The average wait time for a case to get through the system is two and a half years. For asylum seekers, it is nearly four years. To speed things up President Biden has proposed extending the authority to grant asylum to agents from the Citizenship and Immigration Service.

To clear the backlog, judges have said they need more staff and less bureaucracy, according to a report from the National Association of Immigration Judges. Implementing a standardised case-management system and improving access to counsel would also help.

Some advocates would like the courts to be independent, but that is unlikely: immigration courts, unlike others, are part of the executive branch rather than the judiciary. This puts them at the mercy of executive policy decisions.

Conclusion

Both the UK and USA are facing intense pressure concerning immigration matters.

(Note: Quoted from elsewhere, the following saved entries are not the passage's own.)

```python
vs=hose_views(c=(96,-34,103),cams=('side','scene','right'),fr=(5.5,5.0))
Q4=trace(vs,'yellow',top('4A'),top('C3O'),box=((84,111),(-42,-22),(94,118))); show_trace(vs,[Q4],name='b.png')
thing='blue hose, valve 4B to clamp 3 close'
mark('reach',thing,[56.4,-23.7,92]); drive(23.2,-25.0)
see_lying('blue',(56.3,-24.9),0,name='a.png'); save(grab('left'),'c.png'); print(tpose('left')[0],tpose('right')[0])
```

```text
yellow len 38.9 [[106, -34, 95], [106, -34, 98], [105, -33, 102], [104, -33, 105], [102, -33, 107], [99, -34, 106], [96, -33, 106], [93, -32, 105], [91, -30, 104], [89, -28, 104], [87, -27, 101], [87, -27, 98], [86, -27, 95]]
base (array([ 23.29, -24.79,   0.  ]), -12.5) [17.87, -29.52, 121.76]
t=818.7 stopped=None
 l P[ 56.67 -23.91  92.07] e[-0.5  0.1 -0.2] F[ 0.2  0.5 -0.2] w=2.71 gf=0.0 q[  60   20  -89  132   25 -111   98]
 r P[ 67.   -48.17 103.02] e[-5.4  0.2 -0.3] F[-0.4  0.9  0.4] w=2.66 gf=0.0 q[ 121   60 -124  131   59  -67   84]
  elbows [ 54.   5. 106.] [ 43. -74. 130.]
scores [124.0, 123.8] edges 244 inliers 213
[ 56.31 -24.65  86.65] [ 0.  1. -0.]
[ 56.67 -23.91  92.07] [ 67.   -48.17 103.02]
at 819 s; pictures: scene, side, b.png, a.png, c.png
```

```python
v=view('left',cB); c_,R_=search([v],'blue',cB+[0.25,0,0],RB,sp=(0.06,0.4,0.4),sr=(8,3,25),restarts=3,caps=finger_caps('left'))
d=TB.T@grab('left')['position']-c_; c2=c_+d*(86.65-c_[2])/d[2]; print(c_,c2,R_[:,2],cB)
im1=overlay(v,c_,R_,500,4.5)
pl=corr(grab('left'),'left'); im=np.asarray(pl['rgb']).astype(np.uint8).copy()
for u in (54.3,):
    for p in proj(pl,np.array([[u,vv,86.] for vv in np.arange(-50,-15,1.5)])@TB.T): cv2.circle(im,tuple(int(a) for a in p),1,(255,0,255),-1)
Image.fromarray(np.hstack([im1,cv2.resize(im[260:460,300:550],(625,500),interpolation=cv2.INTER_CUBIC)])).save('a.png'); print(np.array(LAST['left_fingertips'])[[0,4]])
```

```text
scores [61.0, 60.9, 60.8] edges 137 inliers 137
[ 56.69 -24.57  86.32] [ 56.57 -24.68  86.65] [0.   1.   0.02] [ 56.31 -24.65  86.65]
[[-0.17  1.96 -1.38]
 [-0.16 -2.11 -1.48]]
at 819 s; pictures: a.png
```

Not only are the application numbers drastically higher than at any recent time in history, but the world’s media also is continually scrutinizing all aspects of the issue, be it the actual numbers themselves, or the government’s response in how to deal with these numbers.

With no sign of the reasons behind the need for immigration changing anytime soon, both the UK and USA need to urgently invest in their immigration processes.

If the backlog keeps rising in the way it is now, we are in danger of seeing a humanitarian issue within a humanitarian issue. That is, upon escaping a humanitarian issue in their own countries, immigrants could well be facing another humanitarian issue as they face a never-ending delay while their applications are dealt with in both the UK and USA.